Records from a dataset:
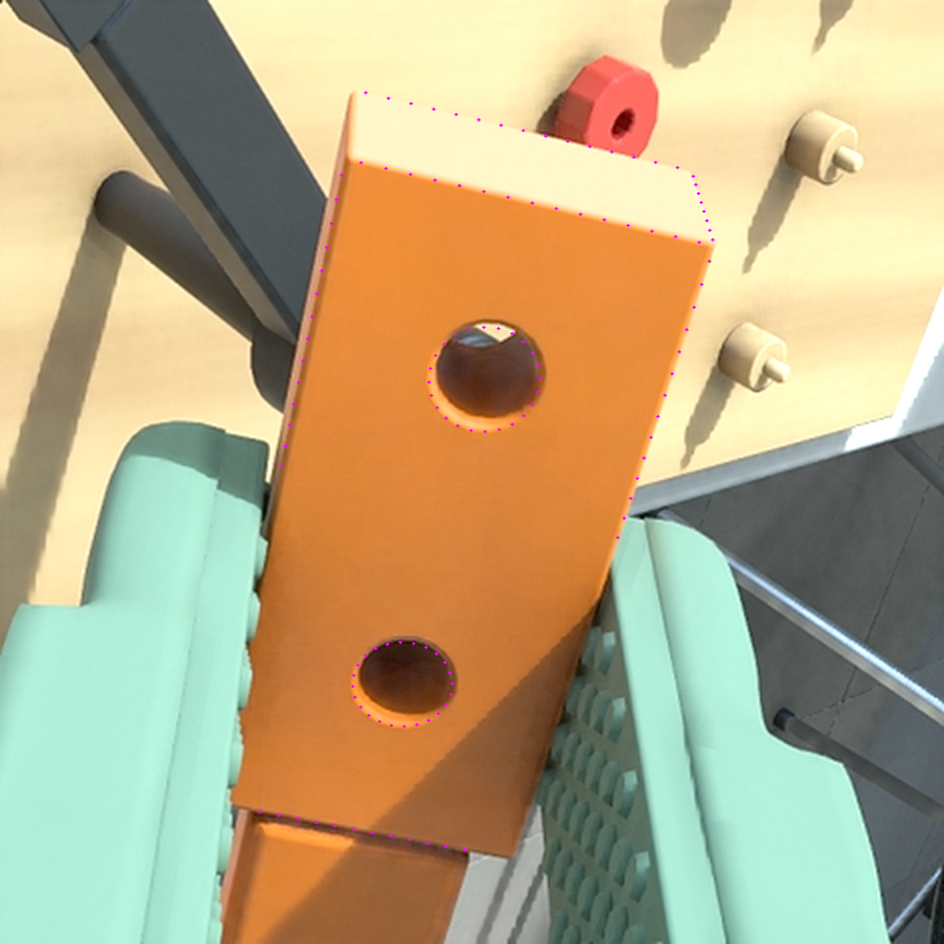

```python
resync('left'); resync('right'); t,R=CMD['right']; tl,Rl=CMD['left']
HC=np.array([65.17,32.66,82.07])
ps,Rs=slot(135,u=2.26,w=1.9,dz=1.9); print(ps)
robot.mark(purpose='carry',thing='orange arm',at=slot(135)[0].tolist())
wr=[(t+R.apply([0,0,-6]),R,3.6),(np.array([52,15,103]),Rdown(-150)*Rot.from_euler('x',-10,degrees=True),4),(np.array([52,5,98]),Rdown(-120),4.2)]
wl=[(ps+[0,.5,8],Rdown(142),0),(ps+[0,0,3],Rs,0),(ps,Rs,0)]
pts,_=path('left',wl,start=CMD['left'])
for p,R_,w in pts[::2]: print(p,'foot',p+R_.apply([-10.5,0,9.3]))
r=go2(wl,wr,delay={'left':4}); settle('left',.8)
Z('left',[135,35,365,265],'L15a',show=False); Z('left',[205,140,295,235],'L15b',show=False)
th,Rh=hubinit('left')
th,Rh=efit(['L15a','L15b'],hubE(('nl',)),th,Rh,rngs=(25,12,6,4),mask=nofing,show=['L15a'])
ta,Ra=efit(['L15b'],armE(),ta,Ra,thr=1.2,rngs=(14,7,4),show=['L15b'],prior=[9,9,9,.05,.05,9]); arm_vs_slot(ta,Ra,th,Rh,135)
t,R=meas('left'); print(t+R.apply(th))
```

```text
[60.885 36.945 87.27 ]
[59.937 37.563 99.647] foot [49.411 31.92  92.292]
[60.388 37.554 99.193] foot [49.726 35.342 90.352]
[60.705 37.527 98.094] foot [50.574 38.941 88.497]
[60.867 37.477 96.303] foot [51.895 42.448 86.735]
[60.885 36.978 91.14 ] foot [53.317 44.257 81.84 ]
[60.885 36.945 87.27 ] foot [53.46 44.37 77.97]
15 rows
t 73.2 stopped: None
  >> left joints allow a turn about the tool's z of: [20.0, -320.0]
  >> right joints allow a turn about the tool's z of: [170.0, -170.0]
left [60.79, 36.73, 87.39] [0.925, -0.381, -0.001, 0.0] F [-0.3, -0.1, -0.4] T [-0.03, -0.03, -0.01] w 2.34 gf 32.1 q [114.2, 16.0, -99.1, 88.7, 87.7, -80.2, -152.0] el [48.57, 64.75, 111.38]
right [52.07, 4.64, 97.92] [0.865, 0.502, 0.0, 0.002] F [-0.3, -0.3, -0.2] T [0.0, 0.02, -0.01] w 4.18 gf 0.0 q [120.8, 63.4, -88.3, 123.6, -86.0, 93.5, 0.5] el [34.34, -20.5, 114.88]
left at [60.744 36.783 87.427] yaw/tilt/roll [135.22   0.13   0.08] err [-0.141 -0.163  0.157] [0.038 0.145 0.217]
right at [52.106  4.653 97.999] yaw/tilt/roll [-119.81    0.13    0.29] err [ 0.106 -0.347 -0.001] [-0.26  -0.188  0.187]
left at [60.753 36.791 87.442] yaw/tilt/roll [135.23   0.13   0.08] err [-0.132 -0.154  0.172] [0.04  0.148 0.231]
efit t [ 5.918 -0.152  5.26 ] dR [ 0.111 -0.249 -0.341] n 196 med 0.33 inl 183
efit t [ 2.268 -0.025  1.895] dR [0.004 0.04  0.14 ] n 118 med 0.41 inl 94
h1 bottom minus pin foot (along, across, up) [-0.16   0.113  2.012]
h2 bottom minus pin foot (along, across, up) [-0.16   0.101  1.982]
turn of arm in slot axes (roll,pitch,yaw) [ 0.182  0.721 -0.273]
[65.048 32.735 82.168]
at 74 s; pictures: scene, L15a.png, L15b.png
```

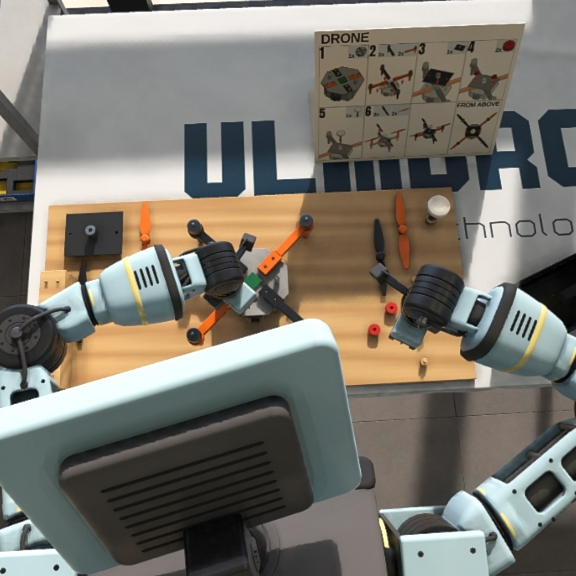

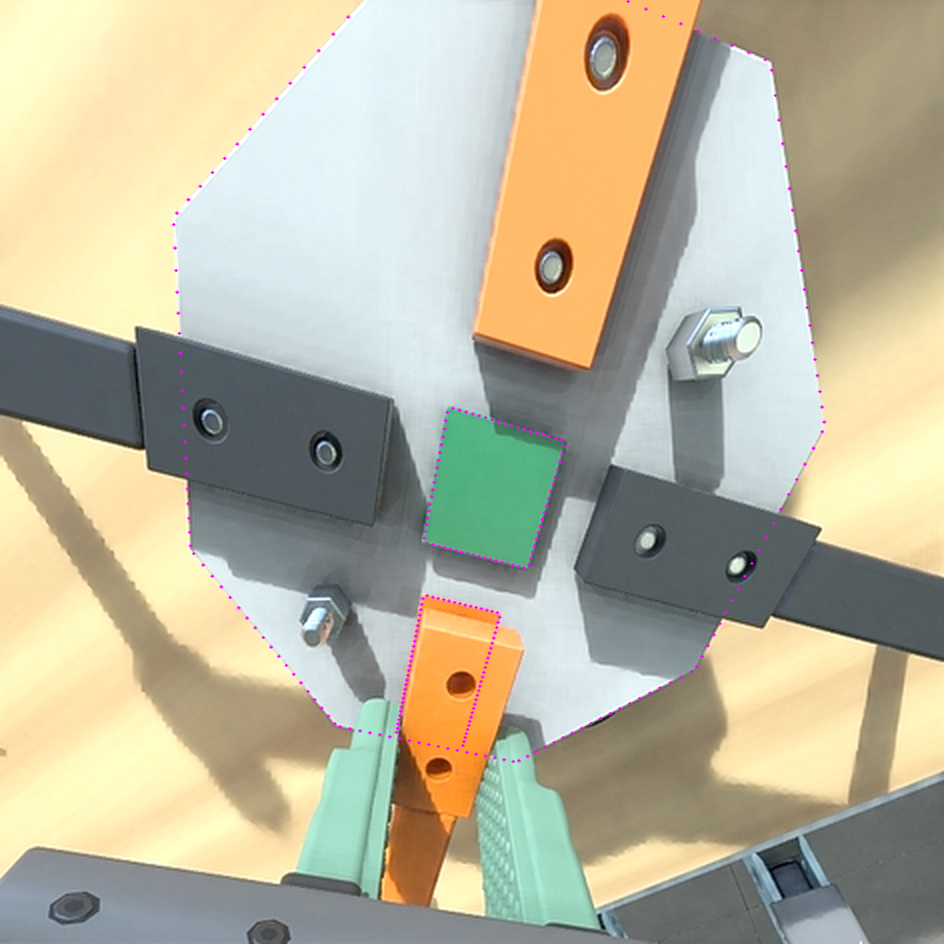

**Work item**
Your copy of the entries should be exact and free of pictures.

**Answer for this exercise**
```python
resync('left'); resync('right'); t,R=CMD['right']; tl,Rl=CMD['left']
HC=np.array([65.17,32.66,82.07])
ps,Rs=slot(135,u=2.26,w=1.9,dz=1.9); print(ps)
robot.mark(purpose='carry',thing='orange arm',at=slot(135)[0].tolist())
wr=[(t+R.apply([0,0,-6]),R,3.6),(np.array([52,15,103]),Rdown(-150)*Rot.from_euler('x',-10,degrees=True),4),(np.array([52,5,98]),Rdown(-120),4.2)]
wl=[(ps+[0,.5,8],Rdown(142),0),(ps+[0,0,3],Rs,0),(ps,Rs,0)]
pts,_=path('left',wl,start=CMD['left'])
for p,R_,w in pts[::2]: print(p,'foot',p+R_.apply([-10.5,0,9.3]))
r=go2(wl,wr,delay={'left':4}); settle('left',.8)
Z('left',[135,35,365,265],'L15a',show=False); Z('left',[205,140,295,235],'L15b',show=False)
th,Rh=hubinit('left')
th,Rh=efit(['L15a','L15b'],hubE(('nl',)),th,Rh,rngs=(25,12,6,4),mask=nofing,show=['L15a'])
ta,Ra=efit(['L15b'],armE(),ta,Ra,thr=1.2,rngs=(14,7,4),show=['L15b'],prior=[9,9,9,.05,.05,9]); arm_vs_slot(ta,Ra,th,Rh,135)
t,R=meas('left'); print(t+R.apply(th))
```

```text
[60.885 36.945 87.27 ]
[59.937 37.563 99.647] foot [49.411 31.92  92.292]
[60.388 37.554 99.193] foot [49.726 35.342 90.352]
[60.705 37.527 98.094] foot [50.574 38.941 88.497]
[60.867 37.477 96.303] foot [51.895 42.448 86.735]
[60.885 36.978 91.14 ] foot [53.317 44.257 81.84 ]
[60.885 36.945 87.27 ] foot [53.46 44.37 77.97]
15 rows
t 73.2 stopped: None
  >> left joints allow a turn about the tool's z of: [20.0, -320.0]
  >> right joints allow a turn about the tool's z of: [170.0, -170.0]
left [60.79, 36.73, 87.39] [0.925, -0.381, -0.001, 0.0] F [-0.3, -0.1, -0.4] T [-0.03, -0.03, -0.01] w 2.34 gf 32.1 q [114.2, 16.0, -99.1, 88.7, 87.7, -80.2, -152.0] el [48.57, 64.75, 111.38]
right [52.07, 4.64, 97.92] [0.865, 0.502, 0.0, 0.002] F [-0.3, -0.3, -0.2] T [0.0, 0.02, -0.01] w 4.18 gf 0.0 q [120.8, 63.4, -88.3, 123.6, -86.0, 93.5, 0.5] el [34.34, -20.5, 114.88]
left at [60.744 36.783 87.427] yaw/tilt/roll [135.22   0.13   0.08] err [-0.141 -0.163  0.157] [0.038 0.145 0.217]
right at [52.106  4.653 97.999] yaw/tilt/roll [-119.81    0.13    0.29] err [ 0.106 -0.347 -0.001] [-0.26  -0.188  0.187]
left at [60.753 36.791 87.442] yaw/tilt/roll [135.23   0.13   0.08] err [-0.132 -0.154  0.172] [0.04  0.148 0.231]
efit t [ 5.918 -0.152  5.26 ] dR [ 0.111 -0.249 -0.341] n 196 med 0.33 inl 183
efit t [ 2.268 -0.025  1.895] dR [0.004 0.04  0.14 ] n 118 med 0.41 inl 94
h1 bottom minus pin foot (along, across, up) [-0.16   0.113  2.012]
h2 bottom minus pin foot (along, across, up) [-0.16   0.101  1.982]
turn of arm in slot axes (roll,pitch,yaw) [ 0.182  0.721 -0.273]
[65.048 32.735 82.168]
at 74 s; pictures: scene, L15a.png, L15b.png
```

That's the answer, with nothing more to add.